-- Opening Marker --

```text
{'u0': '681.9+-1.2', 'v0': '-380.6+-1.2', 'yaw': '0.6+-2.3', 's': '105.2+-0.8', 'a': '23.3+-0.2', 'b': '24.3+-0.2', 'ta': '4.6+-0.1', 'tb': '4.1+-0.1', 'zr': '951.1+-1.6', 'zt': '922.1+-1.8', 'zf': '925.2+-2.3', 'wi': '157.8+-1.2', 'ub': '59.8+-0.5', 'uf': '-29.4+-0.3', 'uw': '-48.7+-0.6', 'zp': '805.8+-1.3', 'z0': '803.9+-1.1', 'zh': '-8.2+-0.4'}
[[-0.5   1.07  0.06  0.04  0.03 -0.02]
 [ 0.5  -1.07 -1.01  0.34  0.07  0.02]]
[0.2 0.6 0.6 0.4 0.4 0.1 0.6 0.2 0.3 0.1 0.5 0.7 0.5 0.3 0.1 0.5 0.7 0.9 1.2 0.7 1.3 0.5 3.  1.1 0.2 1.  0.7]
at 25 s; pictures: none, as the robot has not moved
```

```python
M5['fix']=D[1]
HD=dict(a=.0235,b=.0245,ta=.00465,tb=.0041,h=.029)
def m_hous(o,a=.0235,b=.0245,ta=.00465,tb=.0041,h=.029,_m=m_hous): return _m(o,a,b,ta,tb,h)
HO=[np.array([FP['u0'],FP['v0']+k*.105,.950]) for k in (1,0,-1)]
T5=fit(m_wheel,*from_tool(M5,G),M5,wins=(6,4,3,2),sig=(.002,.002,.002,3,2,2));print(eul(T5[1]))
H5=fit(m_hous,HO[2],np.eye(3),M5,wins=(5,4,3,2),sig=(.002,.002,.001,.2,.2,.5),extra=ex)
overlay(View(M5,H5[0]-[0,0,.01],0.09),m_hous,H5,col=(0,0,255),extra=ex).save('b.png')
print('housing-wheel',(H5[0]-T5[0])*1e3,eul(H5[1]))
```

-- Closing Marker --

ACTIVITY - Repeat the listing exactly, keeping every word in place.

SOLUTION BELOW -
```text
{'u0': '681.9+-1.2', 'v0': '-380.6+-1.2', 'yaw': '0.6+-2.3', 's': '105.2+-0.8', 'a': '23.3+-0.2', 'b': '24.3+-0.2', 'ta': '4.6+-0.1', 'tb': '4.1+-0.1', 'zr': '951.1+-1.6', 'zt': '922.1+-1.8', 'zf': '925.2+-2.3', 'wi': '157.8+-1.2', 'ub': '59.8+-0.5', 'uf': '-29.4+-0.3', 'uw': '-48.7+-0.6', 'zp': '805.8+-1.3', 'z0': '803.9+-1.1', 'zh': '-8.2+-0.4'}
[[-0.5   1.07  0.06  0.04  0.03 -0.02]
 [ 0.5  -1.07 -1.01  0.34  0.07  0.02]]
[0.2 0.6 0.6 0.4 0.4 0.1 0.6 0.2 0.3 0.1 0.5 0.7 0.5 0.3 0.1 0.5 0.7 0.9 1.2 0.7 1.3 0.5 3.  1.1 0.2 1.  0.7]
at 25 s; pictures: none, as the robot has not moved
```

```python
M5['fix']=D[1]
HD=dict(a=.0235,b=.0245,ta=.00465,tb=.0041,h=.029)
def m_hous(o,a=.0235,b=.0245,ta=.00465,tb=.0041,h=.029,_m=m_hous): return _m(o,a,b,ta,tb,h)
HO=[np.array([FP['u0'],FP['v0']+k*.105,.950]) for k in (1,0,-1)]
T5=fit(m_wheel,*from_tool(M5,G),M5,wins=(6,4,3,2),sig=(.002,.002,.002,3,2,2));print(eul(T5[1]))
H5=fit(m_hous,HO[2],np.eye(3),M5,wins=(5,4,3,2),sig=(.002,.002,.001,.2,.2,.5),extra=ex)
overlay(View(M5,H5[0]-[0,0,.01],0.09),m_hous,H5,col=(0,0,255),extra=ex).save('b.png')
print('housing-wheel',(H5[0]-T5[0])*1e3,eul(H5[1]))
```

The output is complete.